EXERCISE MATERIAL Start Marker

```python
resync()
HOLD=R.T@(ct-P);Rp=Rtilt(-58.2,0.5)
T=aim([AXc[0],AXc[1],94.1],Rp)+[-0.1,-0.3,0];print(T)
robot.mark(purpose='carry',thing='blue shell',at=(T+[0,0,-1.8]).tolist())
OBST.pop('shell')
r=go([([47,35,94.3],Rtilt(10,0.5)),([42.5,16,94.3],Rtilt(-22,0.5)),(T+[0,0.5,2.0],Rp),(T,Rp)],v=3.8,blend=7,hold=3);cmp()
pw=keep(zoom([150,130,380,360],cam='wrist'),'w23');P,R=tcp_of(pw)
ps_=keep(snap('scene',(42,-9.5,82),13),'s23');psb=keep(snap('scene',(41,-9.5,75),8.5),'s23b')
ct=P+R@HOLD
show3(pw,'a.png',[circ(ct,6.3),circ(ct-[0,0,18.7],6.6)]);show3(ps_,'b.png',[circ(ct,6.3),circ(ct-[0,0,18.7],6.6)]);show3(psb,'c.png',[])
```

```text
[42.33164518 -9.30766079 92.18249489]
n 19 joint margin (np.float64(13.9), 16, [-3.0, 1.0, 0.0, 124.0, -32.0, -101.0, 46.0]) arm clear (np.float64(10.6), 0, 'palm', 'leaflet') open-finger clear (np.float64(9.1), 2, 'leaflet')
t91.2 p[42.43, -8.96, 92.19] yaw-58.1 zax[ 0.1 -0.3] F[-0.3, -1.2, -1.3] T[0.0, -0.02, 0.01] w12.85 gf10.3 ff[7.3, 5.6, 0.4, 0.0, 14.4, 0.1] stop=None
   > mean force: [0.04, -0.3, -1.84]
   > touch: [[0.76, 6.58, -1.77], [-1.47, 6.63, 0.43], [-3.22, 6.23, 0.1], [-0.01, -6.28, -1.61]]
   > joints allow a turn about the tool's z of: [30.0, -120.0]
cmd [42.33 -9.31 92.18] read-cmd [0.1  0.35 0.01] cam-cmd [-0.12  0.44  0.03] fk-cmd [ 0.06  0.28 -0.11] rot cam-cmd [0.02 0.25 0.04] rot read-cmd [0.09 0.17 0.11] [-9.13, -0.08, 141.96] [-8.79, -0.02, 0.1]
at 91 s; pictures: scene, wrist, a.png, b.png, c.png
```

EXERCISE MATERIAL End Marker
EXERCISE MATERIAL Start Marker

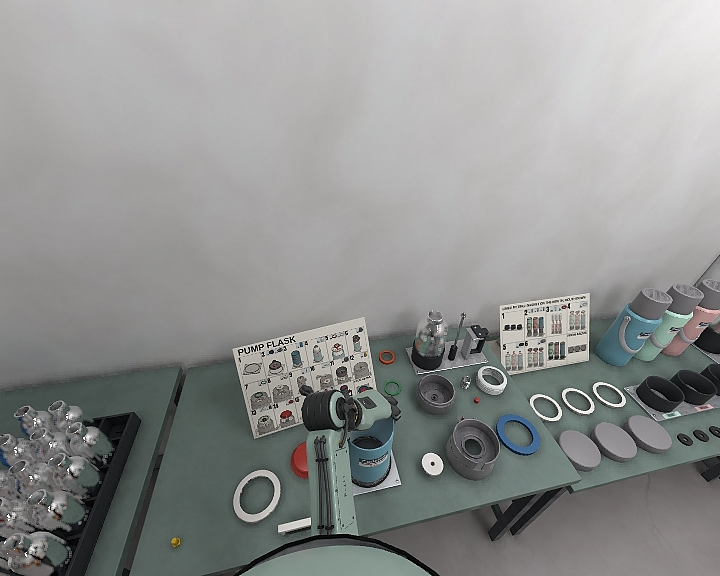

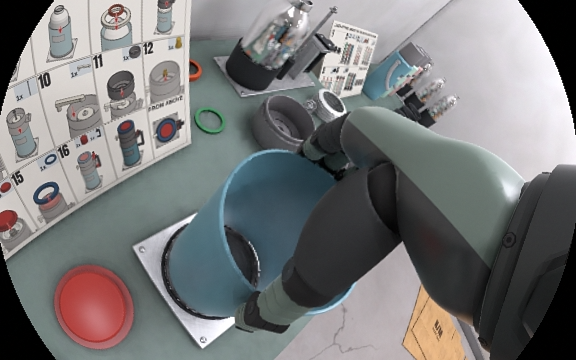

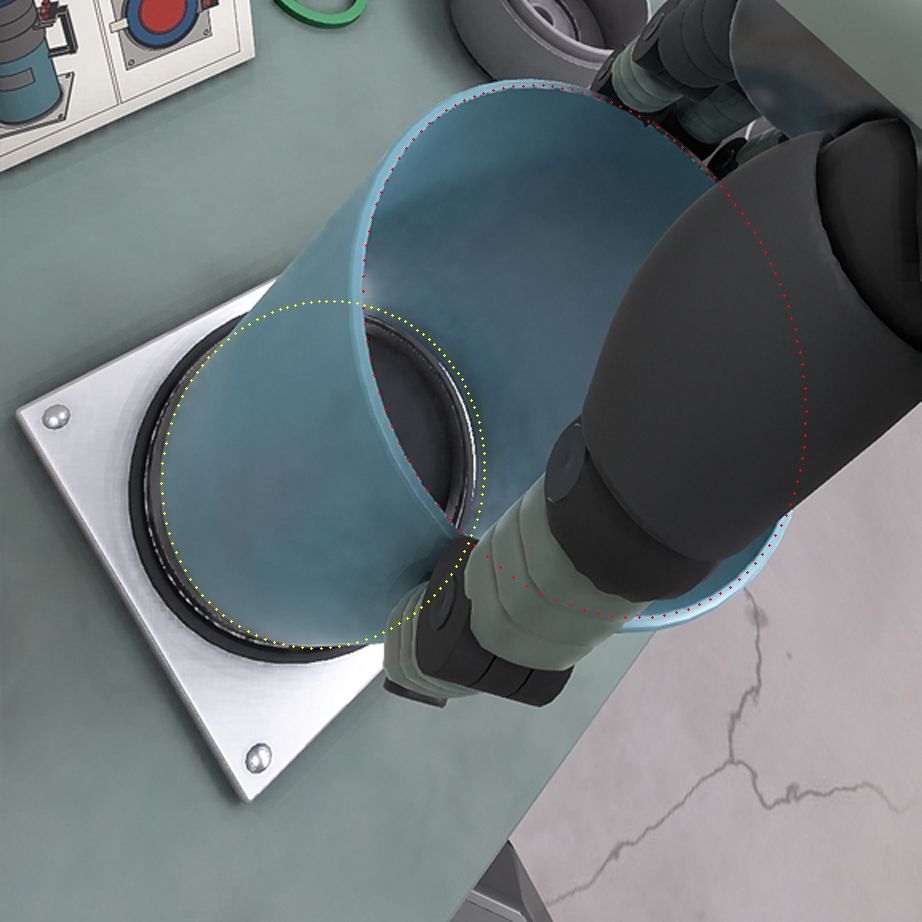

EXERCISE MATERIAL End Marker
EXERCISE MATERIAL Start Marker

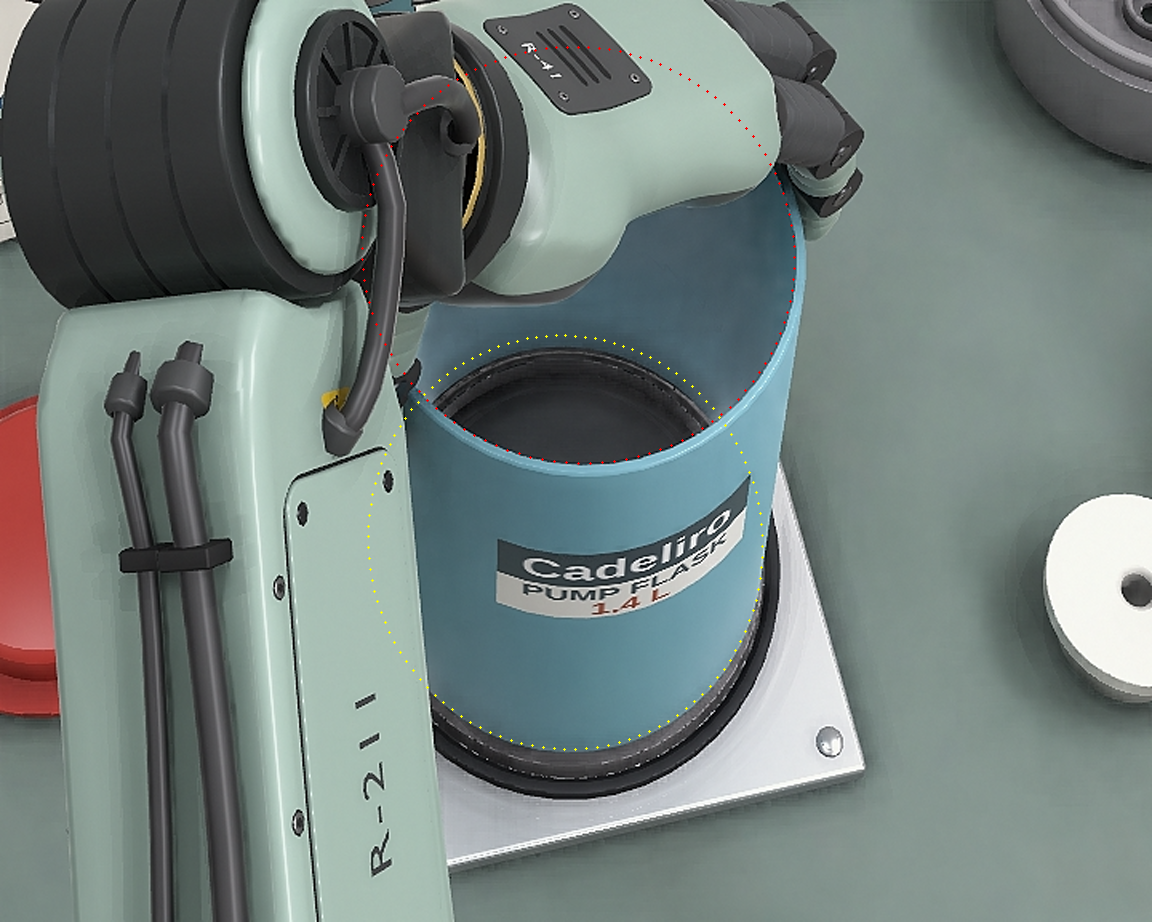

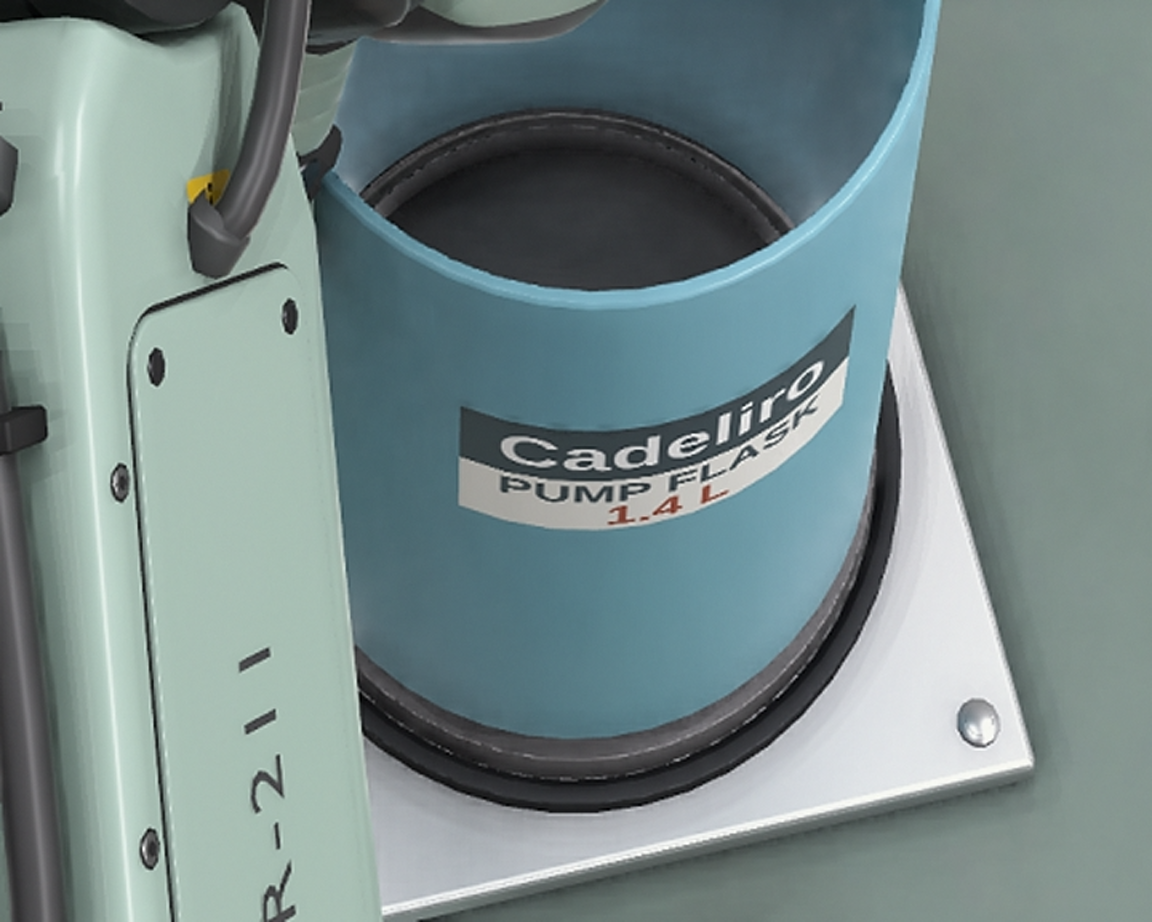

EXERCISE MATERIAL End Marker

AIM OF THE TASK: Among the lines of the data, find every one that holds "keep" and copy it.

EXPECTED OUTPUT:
pw=keep(zoom([150,130,380,360],cam='wrist'),'w23');P,R=tcp_of(pw)
ps_=keep(snap('scene',(42,-9.5,82),13),'s23');psb=keep(snap('scene',(41,-9.5,75),8.5),'s23b')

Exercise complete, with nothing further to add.